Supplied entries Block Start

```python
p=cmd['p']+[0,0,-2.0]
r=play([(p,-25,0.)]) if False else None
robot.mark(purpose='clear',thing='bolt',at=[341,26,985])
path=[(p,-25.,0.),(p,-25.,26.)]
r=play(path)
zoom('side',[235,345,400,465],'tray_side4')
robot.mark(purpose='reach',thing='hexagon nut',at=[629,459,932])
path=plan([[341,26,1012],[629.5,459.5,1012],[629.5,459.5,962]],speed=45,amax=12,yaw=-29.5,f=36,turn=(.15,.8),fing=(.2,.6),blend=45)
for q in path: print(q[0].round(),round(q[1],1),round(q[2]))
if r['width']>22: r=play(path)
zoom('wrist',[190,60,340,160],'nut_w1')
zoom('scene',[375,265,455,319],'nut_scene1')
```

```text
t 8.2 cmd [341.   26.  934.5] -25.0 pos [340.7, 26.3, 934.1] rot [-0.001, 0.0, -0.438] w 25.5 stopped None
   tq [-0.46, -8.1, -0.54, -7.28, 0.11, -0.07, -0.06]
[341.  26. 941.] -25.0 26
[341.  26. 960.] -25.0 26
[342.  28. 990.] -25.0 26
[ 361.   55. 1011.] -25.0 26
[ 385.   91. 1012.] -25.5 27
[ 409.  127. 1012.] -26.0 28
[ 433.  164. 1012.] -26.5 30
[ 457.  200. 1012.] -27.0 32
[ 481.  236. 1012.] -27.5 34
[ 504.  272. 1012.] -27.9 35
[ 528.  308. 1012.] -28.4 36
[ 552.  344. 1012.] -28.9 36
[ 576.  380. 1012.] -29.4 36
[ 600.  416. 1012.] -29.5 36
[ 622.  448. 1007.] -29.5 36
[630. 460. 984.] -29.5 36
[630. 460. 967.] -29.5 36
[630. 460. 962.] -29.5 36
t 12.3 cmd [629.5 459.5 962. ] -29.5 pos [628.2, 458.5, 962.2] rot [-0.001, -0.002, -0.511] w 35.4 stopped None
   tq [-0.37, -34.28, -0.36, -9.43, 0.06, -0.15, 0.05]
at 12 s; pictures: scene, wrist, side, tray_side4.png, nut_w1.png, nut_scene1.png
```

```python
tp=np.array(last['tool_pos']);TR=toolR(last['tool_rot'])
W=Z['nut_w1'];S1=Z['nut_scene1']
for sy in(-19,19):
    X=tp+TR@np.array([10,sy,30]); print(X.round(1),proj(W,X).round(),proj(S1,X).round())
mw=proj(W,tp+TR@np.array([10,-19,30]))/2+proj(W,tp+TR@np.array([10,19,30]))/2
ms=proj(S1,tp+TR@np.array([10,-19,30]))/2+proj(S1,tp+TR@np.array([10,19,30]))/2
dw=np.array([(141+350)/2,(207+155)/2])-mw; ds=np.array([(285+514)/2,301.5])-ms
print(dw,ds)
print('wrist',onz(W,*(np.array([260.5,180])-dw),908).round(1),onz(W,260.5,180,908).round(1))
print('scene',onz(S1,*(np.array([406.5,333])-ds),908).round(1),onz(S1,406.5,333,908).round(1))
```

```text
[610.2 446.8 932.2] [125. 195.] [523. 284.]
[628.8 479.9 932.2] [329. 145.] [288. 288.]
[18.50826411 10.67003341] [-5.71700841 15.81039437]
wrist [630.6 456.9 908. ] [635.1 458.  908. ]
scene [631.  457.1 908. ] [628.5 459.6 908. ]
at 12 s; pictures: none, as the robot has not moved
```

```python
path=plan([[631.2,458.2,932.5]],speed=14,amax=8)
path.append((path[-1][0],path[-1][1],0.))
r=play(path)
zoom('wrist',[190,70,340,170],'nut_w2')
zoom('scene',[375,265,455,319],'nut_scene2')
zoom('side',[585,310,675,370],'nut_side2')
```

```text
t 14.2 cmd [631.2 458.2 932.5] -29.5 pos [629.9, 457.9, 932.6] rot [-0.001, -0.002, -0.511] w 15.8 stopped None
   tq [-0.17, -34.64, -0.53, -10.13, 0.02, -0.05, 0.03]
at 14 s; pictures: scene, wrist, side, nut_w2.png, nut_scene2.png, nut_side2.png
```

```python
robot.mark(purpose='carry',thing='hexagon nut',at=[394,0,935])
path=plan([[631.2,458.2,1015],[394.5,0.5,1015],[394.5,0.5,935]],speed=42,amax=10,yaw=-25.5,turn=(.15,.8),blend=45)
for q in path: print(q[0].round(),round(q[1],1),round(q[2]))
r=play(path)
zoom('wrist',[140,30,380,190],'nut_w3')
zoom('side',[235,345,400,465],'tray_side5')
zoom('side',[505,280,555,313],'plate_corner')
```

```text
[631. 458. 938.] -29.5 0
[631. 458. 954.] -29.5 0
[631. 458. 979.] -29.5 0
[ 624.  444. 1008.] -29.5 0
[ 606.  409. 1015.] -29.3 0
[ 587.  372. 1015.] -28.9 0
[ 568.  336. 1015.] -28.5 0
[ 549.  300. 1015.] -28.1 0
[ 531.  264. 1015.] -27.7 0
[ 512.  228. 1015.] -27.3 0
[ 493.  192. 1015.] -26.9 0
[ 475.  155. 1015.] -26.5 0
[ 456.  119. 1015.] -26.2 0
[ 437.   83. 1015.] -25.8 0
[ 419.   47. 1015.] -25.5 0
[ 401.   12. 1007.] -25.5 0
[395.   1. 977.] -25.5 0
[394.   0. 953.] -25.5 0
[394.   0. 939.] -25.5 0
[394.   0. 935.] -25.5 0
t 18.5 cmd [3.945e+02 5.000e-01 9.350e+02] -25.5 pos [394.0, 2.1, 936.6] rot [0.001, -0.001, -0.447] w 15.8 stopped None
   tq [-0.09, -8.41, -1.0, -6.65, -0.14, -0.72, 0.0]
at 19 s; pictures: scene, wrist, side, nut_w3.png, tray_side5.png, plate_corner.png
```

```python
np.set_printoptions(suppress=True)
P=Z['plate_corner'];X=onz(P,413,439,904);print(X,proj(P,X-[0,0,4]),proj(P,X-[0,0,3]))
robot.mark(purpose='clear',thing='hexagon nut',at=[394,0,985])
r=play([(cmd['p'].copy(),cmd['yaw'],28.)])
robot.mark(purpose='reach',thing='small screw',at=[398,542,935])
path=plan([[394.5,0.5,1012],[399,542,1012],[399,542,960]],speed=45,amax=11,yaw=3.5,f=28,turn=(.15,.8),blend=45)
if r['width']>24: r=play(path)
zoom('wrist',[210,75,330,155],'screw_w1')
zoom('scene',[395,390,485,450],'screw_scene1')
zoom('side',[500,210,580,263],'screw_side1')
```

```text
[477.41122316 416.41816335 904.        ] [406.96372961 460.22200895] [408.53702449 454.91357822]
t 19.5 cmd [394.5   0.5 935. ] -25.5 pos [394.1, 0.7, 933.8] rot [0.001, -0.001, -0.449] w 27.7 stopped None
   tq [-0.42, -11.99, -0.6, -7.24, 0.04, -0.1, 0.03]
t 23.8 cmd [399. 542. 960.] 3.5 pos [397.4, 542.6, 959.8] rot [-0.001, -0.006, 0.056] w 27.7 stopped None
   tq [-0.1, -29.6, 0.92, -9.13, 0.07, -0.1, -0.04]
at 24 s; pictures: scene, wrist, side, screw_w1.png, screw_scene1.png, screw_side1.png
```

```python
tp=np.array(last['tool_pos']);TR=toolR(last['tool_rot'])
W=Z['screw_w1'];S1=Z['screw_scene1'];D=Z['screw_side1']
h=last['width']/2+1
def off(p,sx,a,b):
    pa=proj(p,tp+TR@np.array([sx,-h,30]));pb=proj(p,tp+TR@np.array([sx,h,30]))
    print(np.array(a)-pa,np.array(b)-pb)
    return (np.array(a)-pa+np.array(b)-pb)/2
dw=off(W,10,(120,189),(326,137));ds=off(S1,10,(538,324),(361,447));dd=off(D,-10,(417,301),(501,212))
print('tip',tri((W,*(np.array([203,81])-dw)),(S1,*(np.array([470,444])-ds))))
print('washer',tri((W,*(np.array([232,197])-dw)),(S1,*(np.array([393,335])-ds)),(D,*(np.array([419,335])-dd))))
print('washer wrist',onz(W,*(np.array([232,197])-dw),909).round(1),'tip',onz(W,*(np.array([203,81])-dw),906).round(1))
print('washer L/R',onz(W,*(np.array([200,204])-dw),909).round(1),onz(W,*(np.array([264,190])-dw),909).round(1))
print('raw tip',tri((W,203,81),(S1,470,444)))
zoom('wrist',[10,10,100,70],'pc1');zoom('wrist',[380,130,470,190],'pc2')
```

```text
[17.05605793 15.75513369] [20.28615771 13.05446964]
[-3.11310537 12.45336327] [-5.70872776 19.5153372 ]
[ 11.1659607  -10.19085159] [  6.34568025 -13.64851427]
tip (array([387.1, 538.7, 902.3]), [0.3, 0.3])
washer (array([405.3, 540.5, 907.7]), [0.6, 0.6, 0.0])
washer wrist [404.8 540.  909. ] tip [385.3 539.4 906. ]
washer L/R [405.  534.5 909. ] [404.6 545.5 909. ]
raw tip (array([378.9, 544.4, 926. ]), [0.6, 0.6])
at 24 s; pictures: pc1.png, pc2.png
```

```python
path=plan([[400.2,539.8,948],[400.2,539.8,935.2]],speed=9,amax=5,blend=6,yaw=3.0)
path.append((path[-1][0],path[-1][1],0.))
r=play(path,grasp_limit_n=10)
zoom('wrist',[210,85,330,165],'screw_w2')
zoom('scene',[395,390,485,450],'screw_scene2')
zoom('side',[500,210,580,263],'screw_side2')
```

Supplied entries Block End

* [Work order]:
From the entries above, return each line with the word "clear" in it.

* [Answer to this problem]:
robot.mark(purpose='clear',thing='bolt',at=[341,26,985])
robot.mark(purpose='clear',thing='hexagon nut',at=[394,0,985])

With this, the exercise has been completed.